Rubber, Blu-ray (2011)

Director: Quentin Dupieux
Starring: Robert, Stephen Spinella, Jack Plotnick
Studio: Magnolia Home Entertainment/Magnet 10369 [6/14/11]
Video: 1.78:1 for 16×9 1080p HD color
Audio: English DTS-HD Master Audio 5.1
Subtitles: English SDH,, Spanish
Extras: Interviews with Quentin Dupieux, Stephen Spinella, Jack Plotnick, Rozane Mesquida; Ruuber teaser camera tests; HDNet: A Look at Rubber; Theatrical trailer
Length: 83 minutes
Rating: either * or ***** (depends on viewer)

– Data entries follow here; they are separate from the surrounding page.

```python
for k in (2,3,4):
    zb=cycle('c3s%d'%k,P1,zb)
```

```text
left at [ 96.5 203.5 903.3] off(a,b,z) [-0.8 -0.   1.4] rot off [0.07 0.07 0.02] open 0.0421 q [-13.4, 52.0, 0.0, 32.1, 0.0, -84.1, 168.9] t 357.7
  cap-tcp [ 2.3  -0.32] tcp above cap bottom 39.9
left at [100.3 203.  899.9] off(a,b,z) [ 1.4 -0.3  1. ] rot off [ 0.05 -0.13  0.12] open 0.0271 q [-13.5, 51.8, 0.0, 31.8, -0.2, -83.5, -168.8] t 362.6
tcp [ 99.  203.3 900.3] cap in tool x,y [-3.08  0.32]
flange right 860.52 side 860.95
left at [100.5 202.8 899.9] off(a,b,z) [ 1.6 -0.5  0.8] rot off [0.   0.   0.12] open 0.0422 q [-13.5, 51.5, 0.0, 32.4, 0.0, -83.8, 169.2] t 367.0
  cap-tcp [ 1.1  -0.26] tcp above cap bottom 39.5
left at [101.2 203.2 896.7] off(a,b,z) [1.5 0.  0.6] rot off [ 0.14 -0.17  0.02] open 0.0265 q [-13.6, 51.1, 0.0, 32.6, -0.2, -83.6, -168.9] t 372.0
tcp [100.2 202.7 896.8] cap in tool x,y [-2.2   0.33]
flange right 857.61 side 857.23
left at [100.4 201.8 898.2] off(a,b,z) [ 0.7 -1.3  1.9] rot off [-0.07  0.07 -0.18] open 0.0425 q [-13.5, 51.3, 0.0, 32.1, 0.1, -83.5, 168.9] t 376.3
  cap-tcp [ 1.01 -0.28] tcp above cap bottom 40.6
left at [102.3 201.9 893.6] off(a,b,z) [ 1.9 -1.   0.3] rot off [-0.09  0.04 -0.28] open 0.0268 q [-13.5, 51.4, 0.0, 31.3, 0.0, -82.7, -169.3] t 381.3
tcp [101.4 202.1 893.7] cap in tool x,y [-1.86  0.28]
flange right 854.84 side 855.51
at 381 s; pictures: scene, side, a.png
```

This is properly the most insane film I have ever seen.  Although some of it is stupid, gory, and absolutely nonsensical, I cannot help but be supportive of the wildly original French filmmaker Dupieux who has a lot of gall and chutzpah, but on another level is practically a genius. If you watch his interview in the extras first, you will get an idea of how his mind works by seeing that he is interviewed by a blow-up male doll. He also becomes his own clapper for sync. Among other things he says he shot on hi-def video because “35mm is dead.” The actors comment on how relaxed and unhyper Dupieux was directing the film.  No wonder – he did it on a shoestring, used abandoned stuff and a run-down motel in the desert as his sets, and had complete artistic control over his non-problematic main actor – Robert the tire. (Actually, I hadn’t noticed that was its name until I looked at the box after watching the film.)

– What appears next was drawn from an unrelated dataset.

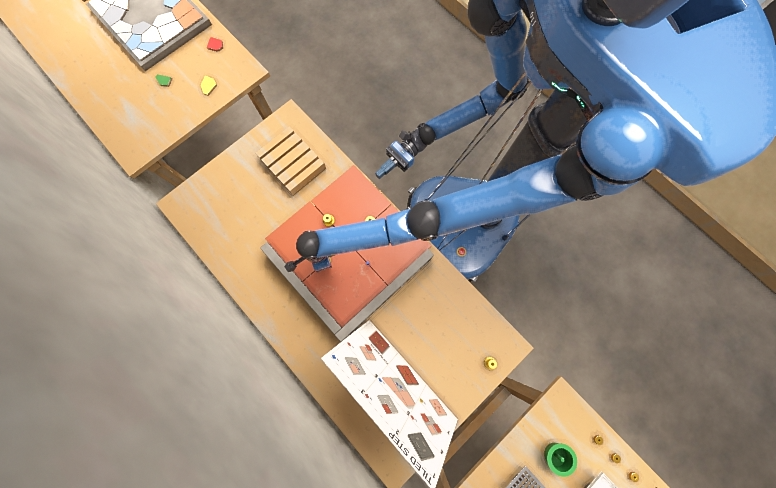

Robert is an abandoned tire half-buried in the desert which inexplicably (like everything else in the movie) comes to life.  Roaming the desert he discovers he has special psychic powers which give him the ability to destroy anything that is in his way or he doesn’t like. He starts out exploding discarded bottles, moves on to scorpions and rabbits, but eventually starts blowing up human heads. He becomes fascinated by a young woman who stops at the motel.  There is also an unfortunate audience group of people who watch Robert’s rampage thru binoculars, as well as several sheriff’s deputies who investigate the murder of a maid in the motel. Robert is certainly a completely unique movie villain, and from the film’s conclusion it looks like there will be a sequel because he has Hollywood in his sights.

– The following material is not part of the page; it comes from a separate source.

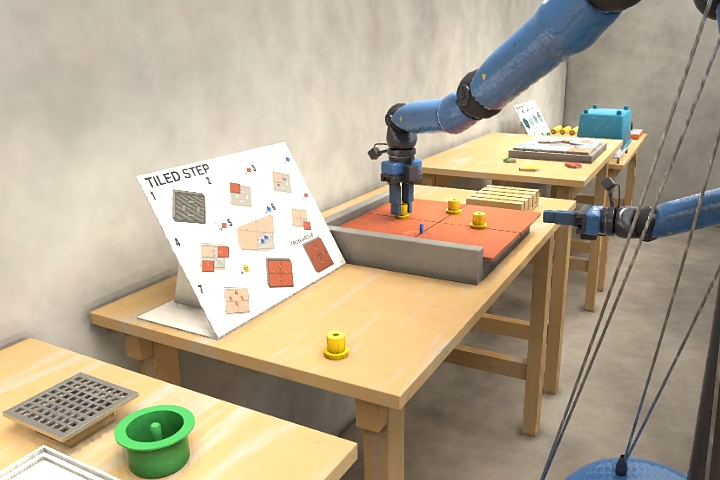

The opening monologue of the film may be the best thing in it. Lt. Chad (Spinella) gets out of the trunk of a car to approach the camera and explain the point of things having “no reason,” and how this film’s storyline illustrates exactly that.  The wild swings between deadpan humor, horror, surrealism and God knows what are way beyond the typical horror-comedy that seems to have become such a familiar type lately.  (What IS this thing about zombies, anyway?) Those strike me as a total waste of time, but Dupieux has some semblance of intelligence built into his total insanity. I loved the scene where the Lt. is trying to explain to his lawmen that what is happening is not real life.  When one objects, Chad tells him “Look at you. You have a stuffed toy alligator under your arm.” When you think about it, there’s a number of very popular movies out there nowadays based on just as dumb a premise as a killer tire.